HITTITE MYTHOLOGY: THE STORM GOD VERSUS THE SERPENT DEITY

Tarhun and his vizier Suwaliyut confronting Illuyanka

Tarhun and his vizier Suwaliyut confronting Illuyanka

The readers of Balladeer’s Blog have spoken! You want more Hittite mythology! I’m always responsive to my readers so I will now examine two different versions of the ancient myth about the Hittite storm god Tarhun battling the supreme serpent Illuyanka. Both versions tie in with the Purulli Festival.

VERSION ONE – Illuyanka, a miles- long serpent, emerges from his lair in the Netherworld (making him another ally and possible son of the god Kumarbi) and unleashes havoc and disorder. Tarhun the storm god clashes with Illuyanka in Kiskilussa and, unexpectedly, the serpent is triumphant. Illuyanka plucks out Tarhun’s eyes and his heart and leaves him to live blind and helpless (yes, even though he has no heart now).

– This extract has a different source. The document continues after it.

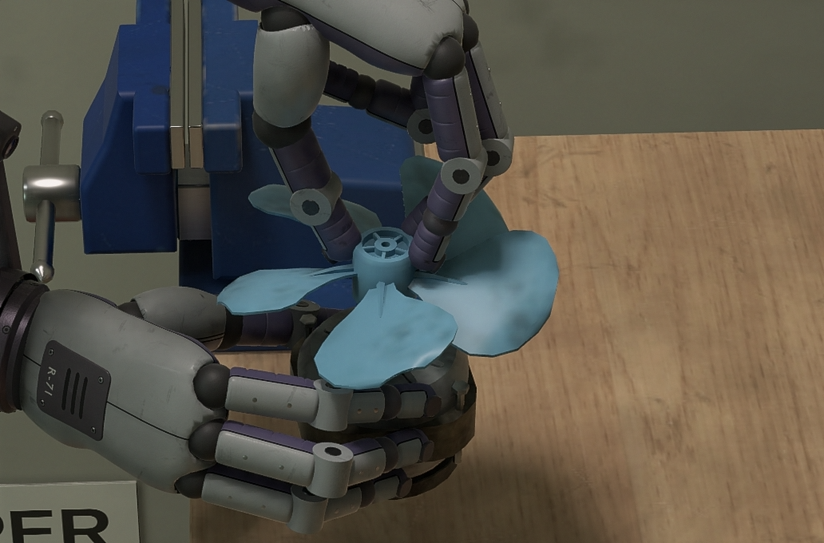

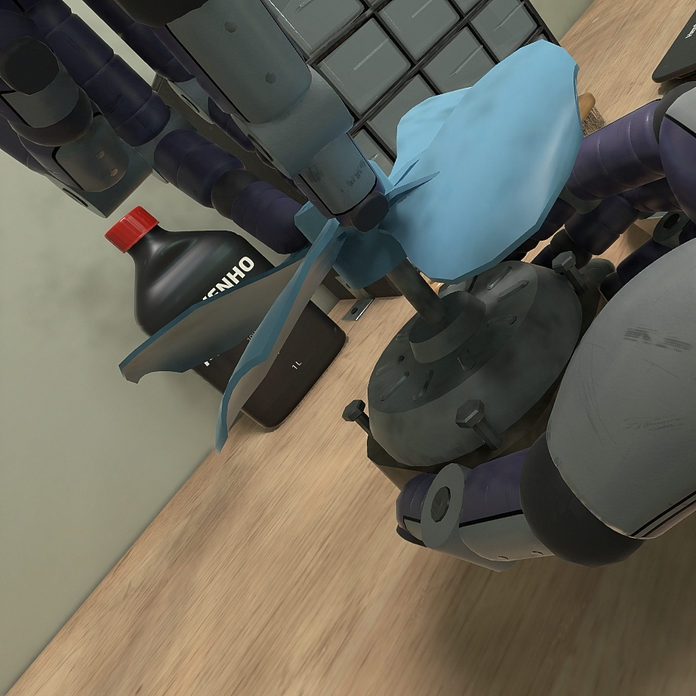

In this first version of the myth Tarhun’s daughter Inara, the goddess of the wild animals of the steppes, plots with her father to get revenge on Illuyanka and restore her father’s supremacy over the gods. Inara invites Illuyanka and all the other gods in the Hittite pantheon to a huge feast she is throwing for herself and a mortal man from Zigarratta named Hupasiya. The tablets recounting the myth are incomplete and there is speculation that the feast was to celebrate Inara and Hupasiya marrying. It IS certain from the fragments that Hupasiya has Inara sleep with him first to pay him for playing along with her and her father’s plot against Illuyanka.    

The serpent attends the feast, matrimonial or otherwise, and when he is sufficiently drunk Hupasiya binds Illuyanka. The blind Tarhun then slays the serpent and retrieves his eyes and heart. The storm god is hailed as the restored King of the Heavenly Deities even though his victory over the serpent came through treachery.

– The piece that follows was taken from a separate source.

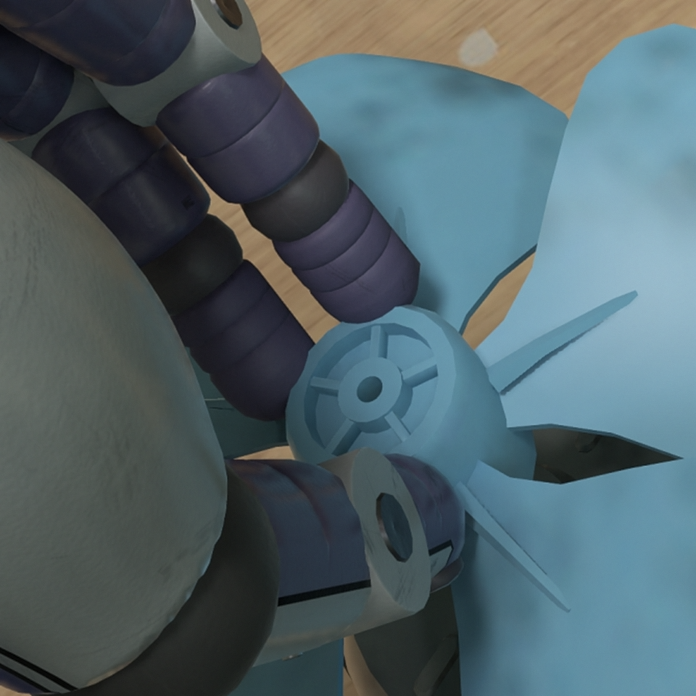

Inara then built a house for herself and Hupasiya on a rock cliff near the city of Tarukka while his children were gestating inside her. After twenty days she was ready to give birth (you know how mythology makes its own rules as it goes along) and as she went out to deliver her babies she warned Hupasiya NOT to look out the window at her or the children.

Needless to say Hupasiya ignored the warning and looked out the window. He was so traumatized by what he saw that when Inara went back inside the house she found him weeping and begging to be permitted to return to his home city of Zigarratta. We are never told what he saw and the remaining tablets are so fragmentary that the conclusion to this part of the story cannot be determined.

Given how much I love comparative mythology I find it interesting how parts of this tale parallel a pair of Shinto myths. In one the Shinto storm god Susanowo, having been stripped of much of his godly power by having his beard and his fingernails torn off, is exiled to the Earth. He tries to save the region of Izumo from the depradations of a giant eight- tailed dragon. Since he is without much of his divine power while in exile he first gets all eight of the dragon’s heads drunk on saki, then cuts all the heads off, killing the creature.

In the other Shinto myth, when the god Ninigi’s son Hoori marries Toyota, the daughter of the sea god Watatsumi, and she is about to give birth to their child she builds a hut to shelter her while she endures her labor. She warns her husband NOT to look into the hut while she is giving birth but, naturally Hoori DOES look and sees Toyota in her sea-serpent form delivering their child. He cries out in horror and Toyota, hurt and angered by her husband’s indiscretion, leaves him forever and returns to the sea.

I’LL COVER THE SECOND VERSION OF THIS MYTH NEXT TIME! 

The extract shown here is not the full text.